This International Women’s Day, we’d like to introduce temporary Detective Chief Inspector Marianne Winn.
Working in Counter Terrorism Policing East Midlands, DCI Winn is our Protect and Prepare Lead and Regional Senior Ports Officer. She works to mitigate the impact and manage the consequences of a terrorist attack in the UK, as well as keeping our Ports safe in the East Midlands.
1.Who inspires you?
If I had to name one person, I’d say my Mum had a massive influence on my career, and life. She was my very best friend in the whole world and she died saving my life in a horse riding accident when I was 11. I don’t think you can get much more significant than that really and it obviously has entirely shaped who I am today in a million different ways.
I am so lucky to have so many role models in my life. So many people who have supported me, strode ahead of me clearing a path, and people who have shared their wisdom. I don’t have a single “inspirer” professionally, but I am inspired every day by the people around me. I know that sounds so cheesy but every day I encounter people who make me think, “I need to be more like that.”
Whether its people pushing themselves outside of their comfort zones, accepting challenge with absolute grace, juggling a million different priorities and challenges from life and work and still focussing on others. There are so many colleagues in policing that I have had the privilege to work with who I admire for their work and skill and professionalism and, upon getting to know them, I discover huge personal challenges, commitments, complexities or accomplishments that I would never have imagined, and the combination and their resilience and dedication puts me in absolute awe and inspires me to do better and be better.
2. Why did you join the police?
I have always had a really passionate view on justice / injustice. At school I was never able to watch someone be mean to someone else without intervening, so I think I wanted to join the police most of my life. I certainly remember telling a career coach that in secondary school!
3. Did you face any challenges when you decided to join?
When I actually made the decision to join the police I’d just done a very expensive post graduate course for a different profession… So my biggest challenge was explaining to my amazingly supportive Dad that that money was down the drain!
I think I’m extremely fortunate that my family dynamic never allowed for challenges based on gender. My brother never held his punches because it was his little sister fighting him rather than his brother, I was never allowed to put up barriers to anything based upon being a girl and so I honestly don’t think I saw them.
That’s not just my great family, despite appearances I’m actually not that old, so when I joined the police it was very different to when my Grandma (pictured) was the Superintendent in charge of what was then the East Midlands Women’s Police Force!
You might not know this, but women were usually given a handbag when they joined the police, as part of their uniform. But I didn’t get a handbag, in fact I remember riding around in a van once and saying something about the infamous bag, and my sergeant at the time laughing because he “just couldn’t picture me as a handbag kind of person.”
4. What do you enjoy most about your role?
What I enjoy most about being a police officer is seeing the difference. Knowing that something I’ve done has made life better, even if just for a little while, for someone.
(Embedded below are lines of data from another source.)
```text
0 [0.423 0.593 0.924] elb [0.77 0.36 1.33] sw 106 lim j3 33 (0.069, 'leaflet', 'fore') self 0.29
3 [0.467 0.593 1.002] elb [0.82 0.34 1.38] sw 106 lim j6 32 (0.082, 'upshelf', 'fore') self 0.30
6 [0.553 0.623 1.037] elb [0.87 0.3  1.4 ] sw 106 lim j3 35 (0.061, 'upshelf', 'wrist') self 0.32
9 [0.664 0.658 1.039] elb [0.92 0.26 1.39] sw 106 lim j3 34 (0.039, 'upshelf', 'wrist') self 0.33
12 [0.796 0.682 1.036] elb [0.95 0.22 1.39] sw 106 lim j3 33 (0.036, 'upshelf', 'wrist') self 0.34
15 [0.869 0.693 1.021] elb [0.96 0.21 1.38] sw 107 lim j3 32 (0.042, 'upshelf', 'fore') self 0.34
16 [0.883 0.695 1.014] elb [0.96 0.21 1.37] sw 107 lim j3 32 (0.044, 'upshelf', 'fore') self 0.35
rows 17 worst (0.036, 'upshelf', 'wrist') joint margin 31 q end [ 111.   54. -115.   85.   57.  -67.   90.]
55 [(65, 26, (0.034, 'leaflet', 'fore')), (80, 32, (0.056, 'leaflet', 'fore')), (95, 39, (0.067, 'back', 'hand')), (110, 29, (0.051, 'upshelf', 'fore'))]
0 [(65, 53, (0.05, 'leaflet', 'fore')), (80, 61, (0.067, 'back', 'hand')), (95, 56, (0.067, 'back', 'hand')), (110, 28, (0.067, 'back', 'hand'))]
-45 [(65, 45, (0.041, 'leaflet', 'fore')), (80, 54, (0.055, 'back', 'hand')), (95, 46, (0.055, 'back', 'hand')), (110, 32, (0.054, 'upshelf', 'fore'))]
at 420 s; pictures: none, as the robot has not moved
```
Whilst this will always include members of the broader public, I also now really enjoy the scope I have to support and develop colleagues and see them achieve. Helping people, in whatever form, is still what motivates me and makes me happy.
5. Along the theme of ‘inspiring inclusion’ this IWD, what can the police do to more of to create, attract and retain a more inclusive workforce?
I think policing is definitely getting better at this but there’s always more to be done.
Policing is, always has been, and will always have to be, a 24/7, 365 job. A large part of it is about doing things that others can’t or don’t want to.
If we can make life better for the person next to us at work, just like we seek to do for the public, we should.
I also think it’s vital to never get complacent. I think for people who have been fortunate, like myself, to have very few negative experiences with colleagues that go beyond personality to who I am, it can be too easy to think, “it’s not like that anymore”, “why would anyone still feel that way?” and almost put the whole thing the wrong way round.
Fundamentally if someone tells you there’s a problem, start by just accepting there’s a problem.
6. If you were to give your younger self one piece of advice, what would it be and why?
I’m not sure I’m sage enough to give my younger self advice! I try to give my current age self advice and I still don’t listen to it and I’m a lot less stubborn now than I used to be…!
I know I need to remember that feedback is a gift when it comes from someone you respect (you don’t have to like them). But also that the real top level actionable, maybe actually worry about it, feedback only comes from people who you respect and who really know and understand you.
Overall though…I think sometimes I’m getting better at accepting, I’m doing ok, so maybe that’s the advice!
7. What do you enjoy doing outside of work?
I love being in the middle of nowhere surrounded by my family (inclusive of 4 legged friends), so when things are tough, a walk when I see no one else, no buildings, no cars, is bliss and just lets me breathe.
I do also very much like to employ a similar tactic on the back of a horse, but this is often at a much greater speed and so slightly less relaxing at the time.